Average annual savings from this alternative approach to F-35 production might be $5 billion. Over time up to another $2 billion a year or so in savings would be achievable in operating accounts from the sum total of all these changes in tactical aircraft. These savings will not kick in right away, since it is important to get the F-35 production line working efficiently to keep unit costs in check. More of the savings will accrue in the 2020s.

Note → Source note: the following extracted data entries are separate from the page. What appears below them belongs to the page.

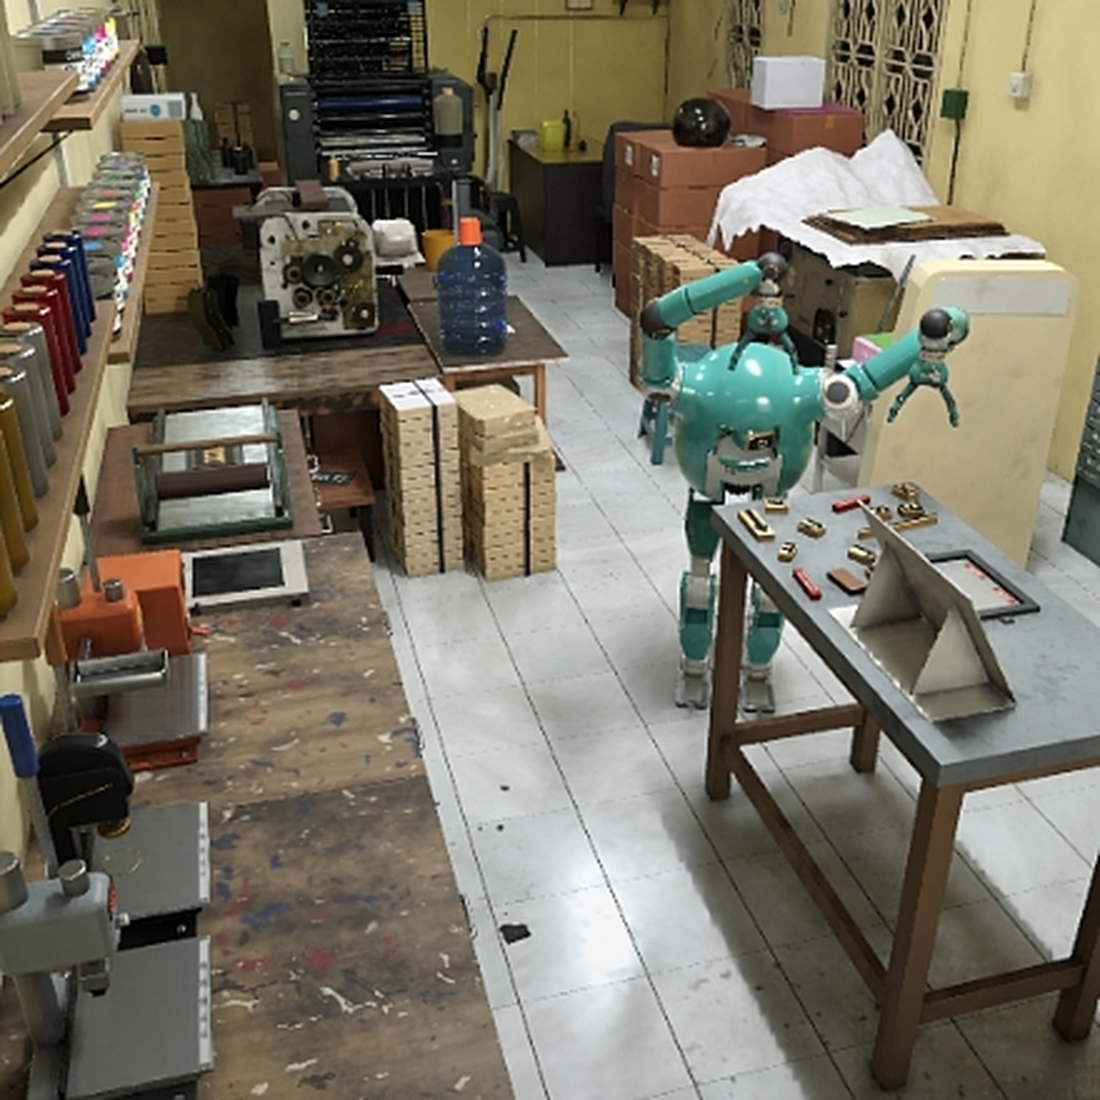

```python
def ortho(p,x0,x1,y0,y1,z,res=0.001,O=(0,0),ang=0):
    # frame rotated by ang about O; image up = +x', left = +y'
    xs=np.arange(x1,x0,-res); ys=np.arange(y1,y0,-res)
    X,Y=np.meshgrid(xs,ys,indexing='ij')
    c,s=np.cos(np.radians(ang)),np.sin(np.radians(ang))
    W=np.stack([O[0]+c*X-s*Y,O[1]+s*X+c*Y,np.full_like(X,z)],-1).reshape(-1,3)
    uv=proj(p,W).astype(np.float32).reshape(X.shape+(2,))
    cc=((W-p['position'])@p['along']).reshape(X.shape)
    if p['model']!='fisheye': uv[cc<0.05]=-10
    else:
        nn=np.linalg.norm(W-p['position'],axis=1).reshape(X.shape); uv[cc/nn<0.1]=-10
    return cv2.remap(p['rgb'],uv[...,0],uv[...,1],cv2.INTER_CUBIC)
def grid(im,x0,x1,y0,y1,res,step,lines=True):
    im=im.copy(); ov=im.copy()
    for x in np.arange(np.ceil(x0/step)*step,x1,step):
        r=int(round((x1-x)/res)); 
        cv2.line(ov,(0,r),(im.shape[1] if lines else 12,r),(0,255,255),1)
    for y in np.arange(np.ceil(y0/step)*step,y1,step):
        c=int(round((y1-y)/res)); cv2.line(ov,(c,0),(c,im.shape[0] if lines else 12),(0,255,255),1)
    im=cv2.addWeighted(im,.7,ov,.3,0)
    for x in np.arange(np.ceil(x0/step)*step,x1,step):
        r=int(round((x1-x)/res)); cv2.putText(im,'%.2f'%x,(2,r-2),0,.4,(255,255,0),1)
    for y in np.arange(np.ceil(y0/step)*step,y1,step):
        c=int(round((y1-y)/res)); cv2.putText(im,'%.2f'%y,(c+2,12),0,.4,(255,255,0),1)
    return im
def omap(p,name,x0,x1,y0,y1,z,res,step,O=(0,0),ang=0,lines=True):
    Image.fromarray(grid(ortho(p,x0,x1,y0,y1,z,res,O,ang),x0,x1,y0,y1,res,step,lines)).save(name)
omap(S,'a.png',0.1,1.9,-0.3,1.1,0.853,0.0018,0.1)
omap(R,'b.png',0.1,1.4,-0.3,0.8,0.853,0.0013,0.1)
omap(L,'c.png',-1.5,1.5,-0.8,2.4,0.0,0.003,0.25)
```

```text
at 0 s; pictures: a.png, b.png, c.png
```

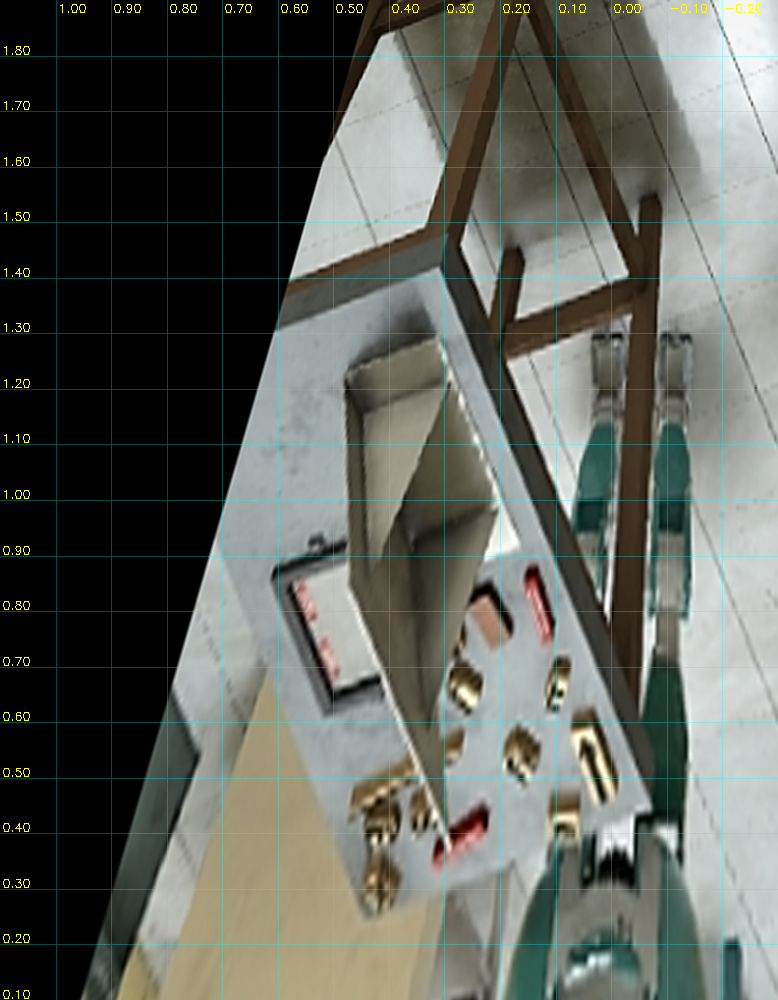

It should also be remembered that a fair amount of risk is inherent in this alternative plan, since entirely canceling the F-35C Navy version of the plane will leave the Navy with less stealthy aircraft over the next decade. This is probably a tolerable risk but is not a trivial one.[9]  In an era of fiscal austerity and defense budget cuts, we need to take calculated risks in defense planning as a nation—not reckless risks, but calculated and reasonable ones.  I believe that halving the size of the planned overall F-35 buy follows that philosophy properly and prudently.



[1] This testimony is drawn largely from my recent Brookings book, Healing the Wounded Giant:  Maintaining Military Preeminence While Cutting the Defense Budget.

[2]Statement of Christine H. Fox, director of cost assessment and program evaluation, Department of Defense, before the Senate Armed Services Committee, May 19, 2011 (www.armed-services.senate.gov/e_witnesslist.cfm?id=5213); and Andrea Shalal-Ela, “Exclusive: U.S. Sees Lifetime Cost of F-35 Fighter at $1.45 Trillion,” Reuters, March 29, 2012 (www.reuters.com/article/2012/03/29/us-lockheed-fighter-idUSBRE82S03L20120329).

[3]See Statement of General James F. Amos before the House Armed Services Committee on the 2011 Posture of the United States Marine Corps, March 1, 2011, p. 13  (http://armedservices.house.gov/index.cfm/files/serve?File_id=6e6d479e-0bea-41a1-8f3d-44b3147640fe).

[4]See Captain Henry J. Hendicks and Lt. Col. J. Noel Williams, “Twilight of the $UPERfluous Carrier,” Proceedings (U.S. Naval Institute, May 2011)  (www.usni.org/magazines/proceedings/2011-05/twilight-uperfluous-carrier).

[5]Northrop Grumman,”X-47B UCAS,” (Washington: 2013) (www.as.northropgrumman.com/products/nucasx47b/index.html). An additional virtue of unmanned systems is the ability to conduct training for pilots less expensively.

[6]See U.S. Air Force, Fact Sheet on MQ-9 Reaper, January 2012 (www.af.mil/information/factsheets/factsheet.asp?id=6405); and Congressional Budget Office, Policy Options for Unmanned Aircraft Systems (Washington: June 2011), pp. ix–x (www.cbo.gov/sites/default/files/cbofiles/ftpdocs/121xx/doc12163/06-08-uas.pdf).

[7]These are ongoing; see Bill Carey, “F-35 Delay Forces $3 Billion Upgrade Request for U.S. Air Force F-16s” AINOnline, November 4, 2011 (www.ainonline.com/aviation-news/ain-defense-perspective/2011-11-04/f-35-delay-forces-3-billion-upgrade-request-us-air-force-f-16s).

[8]Leithen Francis, “Mission Impossible,” Aviation Week and Space Technology, August 15, 2011, p. 27.

[9]The chief of naval operations, while not abandoning support for the F-35C, has nonetheless voiced some doubts about the central role of stealth in future force planning. See Admiral Jonathan W. Greenert, “Payloads over Platforms: Charting a New Course,” Proceedings, vol. 138, no. 7 (U.S. Naval Institute, July 2012) (www.usni.org/magazines/proceedings/2012-07/payloads-over-platforms-charting-new-course).